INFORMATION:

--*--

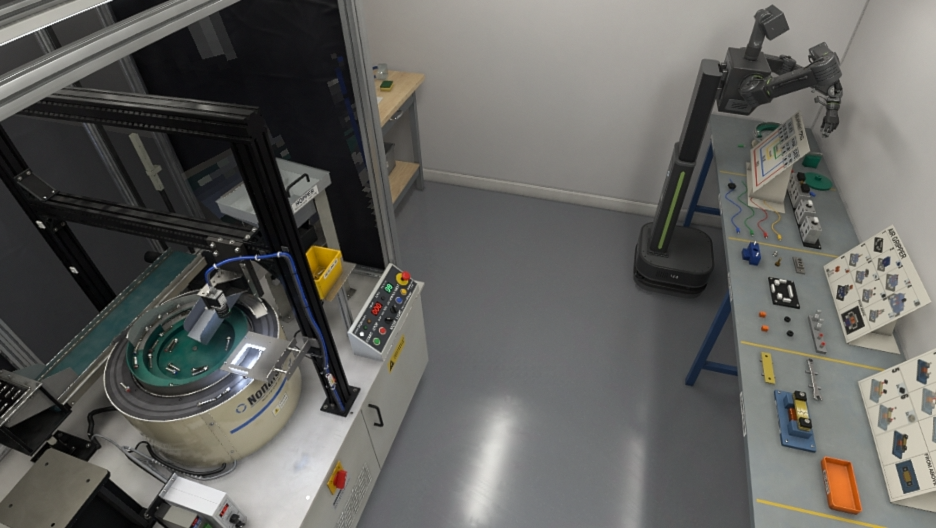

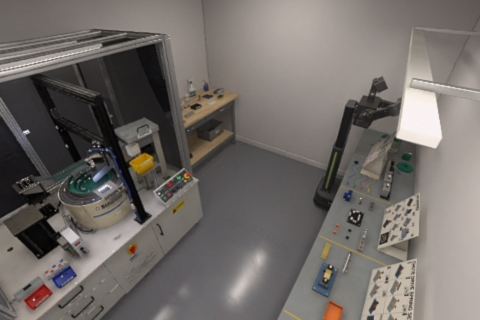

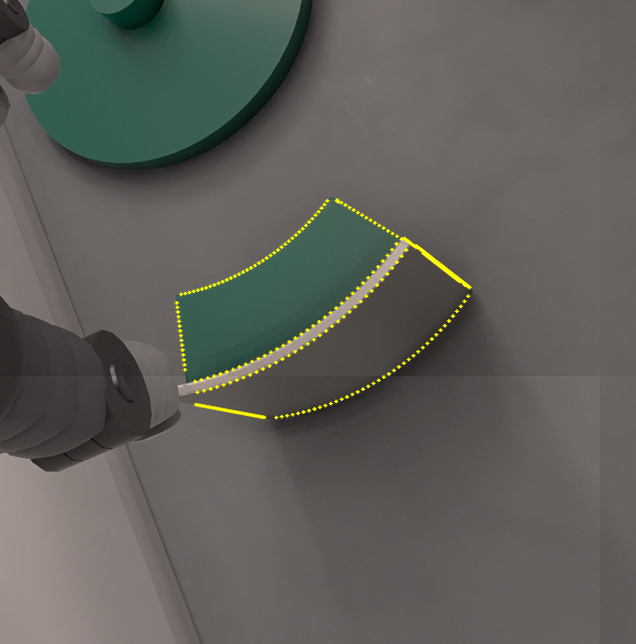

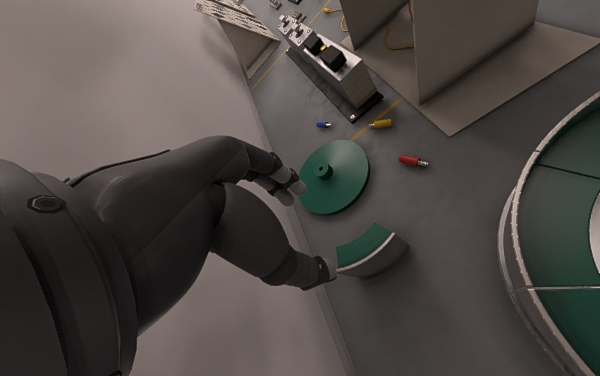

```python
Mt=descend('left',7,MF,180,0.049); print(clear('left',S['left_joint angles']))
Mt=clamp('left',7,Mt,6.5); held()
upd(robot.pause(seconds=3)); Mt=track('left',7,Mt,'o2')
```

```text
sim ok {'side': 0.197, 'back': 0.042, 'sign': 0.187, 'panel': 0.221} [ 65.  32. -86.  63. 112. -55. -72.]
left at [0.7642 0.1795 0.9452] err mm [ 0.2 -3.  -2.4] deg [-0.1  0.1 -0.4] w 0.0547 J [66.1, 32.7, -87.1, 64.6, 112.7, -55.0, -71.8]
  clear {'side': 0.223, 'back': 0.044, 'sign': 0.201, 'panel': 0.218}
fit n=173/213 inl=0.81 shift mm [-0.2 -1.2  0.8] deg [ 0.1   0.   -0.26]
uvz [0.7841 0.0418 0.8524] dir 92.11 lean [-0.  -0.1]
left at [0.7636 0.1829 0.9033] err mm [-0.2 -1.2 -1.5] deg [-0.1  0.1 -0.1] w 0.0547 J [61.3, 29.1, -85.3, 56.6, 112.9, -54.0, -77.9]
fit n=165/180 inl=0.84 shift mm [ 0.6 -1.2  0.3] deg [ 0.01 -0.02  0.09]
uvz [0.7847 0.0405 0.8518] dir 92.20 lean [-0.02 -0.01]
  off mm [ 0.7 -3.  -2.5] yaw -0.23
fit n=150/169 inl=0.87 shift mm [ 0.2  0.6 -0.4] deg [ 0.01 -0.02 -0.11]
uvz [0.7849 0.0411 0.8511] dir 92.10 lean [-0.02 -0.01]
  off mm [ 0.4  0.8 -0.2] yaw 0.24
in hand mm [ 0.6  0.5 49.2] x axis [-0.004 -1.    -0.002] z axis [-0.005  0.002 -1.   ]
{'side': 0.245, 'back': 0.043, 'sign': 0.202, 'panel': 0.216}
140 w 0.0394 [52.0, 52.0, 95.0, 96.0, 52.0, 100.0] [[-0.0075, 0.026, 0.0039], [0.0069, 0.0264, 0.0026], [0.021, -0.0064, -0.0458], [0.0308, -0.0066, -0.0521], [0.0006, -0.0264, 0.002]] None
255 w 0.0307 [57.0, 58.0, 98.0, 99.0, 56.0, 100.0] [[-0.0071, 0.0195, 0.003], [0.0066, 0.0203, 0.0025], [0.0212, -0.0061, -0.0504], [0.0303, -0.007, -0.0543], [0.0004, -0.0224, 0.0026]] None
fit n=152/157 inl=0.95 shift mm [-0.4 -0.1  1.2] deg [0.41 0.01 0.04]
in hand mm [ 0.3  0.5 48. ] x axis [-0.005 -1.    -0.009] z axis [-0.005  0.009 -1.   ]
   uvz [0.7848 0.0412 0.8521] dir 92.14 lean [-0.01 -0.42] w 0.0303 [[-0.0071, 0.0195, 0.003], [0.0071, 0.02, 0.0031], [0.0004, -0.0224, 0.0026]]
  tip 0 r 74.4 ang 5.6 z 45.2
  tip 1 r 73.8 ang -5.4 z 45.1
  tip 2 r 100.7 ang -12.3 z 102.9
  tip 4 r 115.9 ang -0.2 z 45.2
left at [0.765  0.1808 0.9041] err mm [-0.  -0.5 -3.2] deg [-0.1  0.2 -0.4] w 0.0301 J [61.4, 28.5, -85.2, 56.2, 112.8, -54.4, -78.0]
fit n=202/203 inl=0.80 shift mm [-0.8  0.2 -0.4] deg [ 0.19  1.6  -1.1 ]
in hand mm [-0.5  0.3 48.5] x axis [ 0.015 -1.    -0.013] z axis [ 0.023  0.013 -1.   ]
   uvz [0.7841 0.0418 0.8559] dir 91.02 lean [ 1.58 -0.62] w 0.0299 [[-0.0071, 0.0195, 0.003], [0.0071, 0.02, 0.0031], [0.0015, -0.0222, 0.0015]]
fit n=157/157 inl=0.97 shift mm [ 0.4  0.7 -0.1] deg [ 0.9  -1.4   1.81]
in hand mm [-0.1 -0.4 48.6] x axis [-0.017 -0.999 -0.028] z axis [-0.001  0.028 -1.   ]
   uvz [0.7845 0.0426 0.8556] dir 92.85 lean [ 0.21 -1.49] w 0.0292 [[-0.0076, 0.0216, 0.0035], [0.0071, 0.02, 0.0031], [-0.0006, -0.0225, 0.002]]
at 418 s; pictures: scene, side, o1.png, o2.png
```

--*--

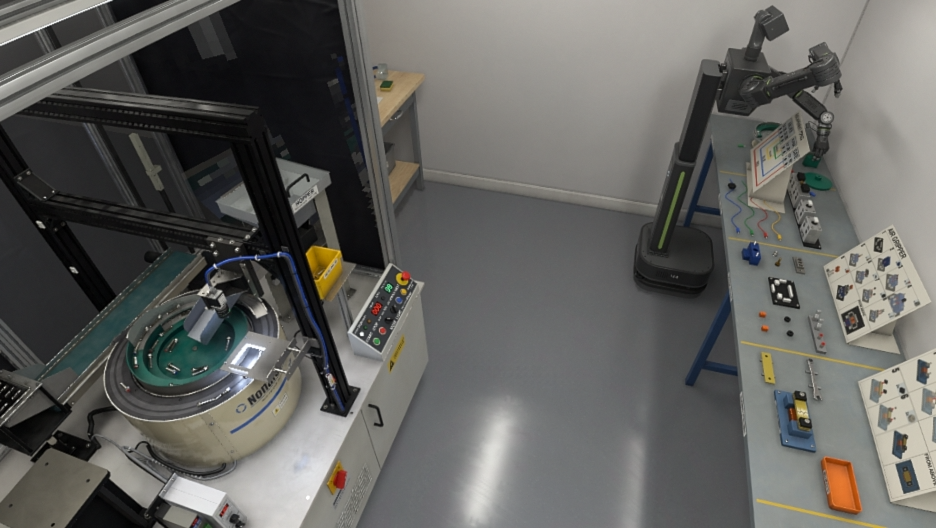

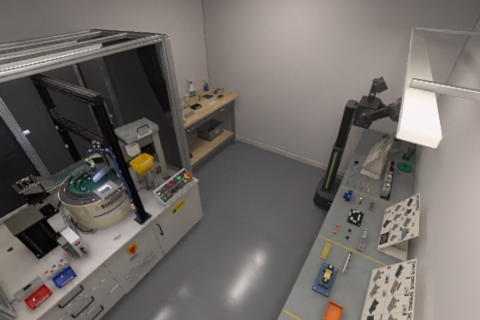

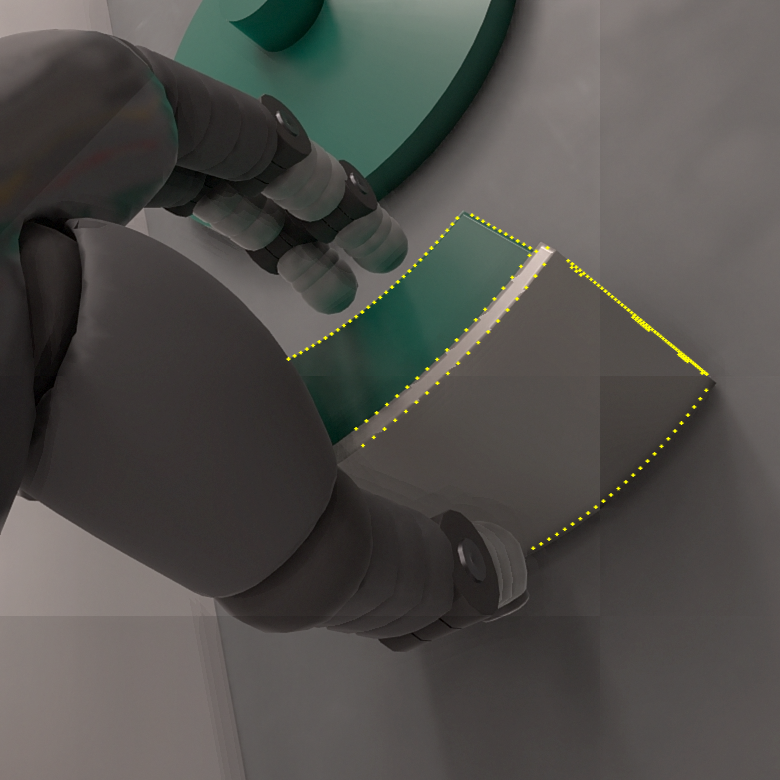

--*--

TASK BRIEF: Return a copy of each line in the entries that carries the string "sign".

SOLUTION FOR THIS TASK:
sim ok {'side': 0.197, 'back': 0.042, 'sign': 0.187, 'panel': 0.221} [ 65.  32. -86.  63. 112. -55. -72.]
  clear {'side': 0.223, 'back': 0.044, 'sign': 0.201, 'panel': 0.218}
{'side': 0.245, 'back': 0.043, 'sign': 0.202, 'panel': 0.216}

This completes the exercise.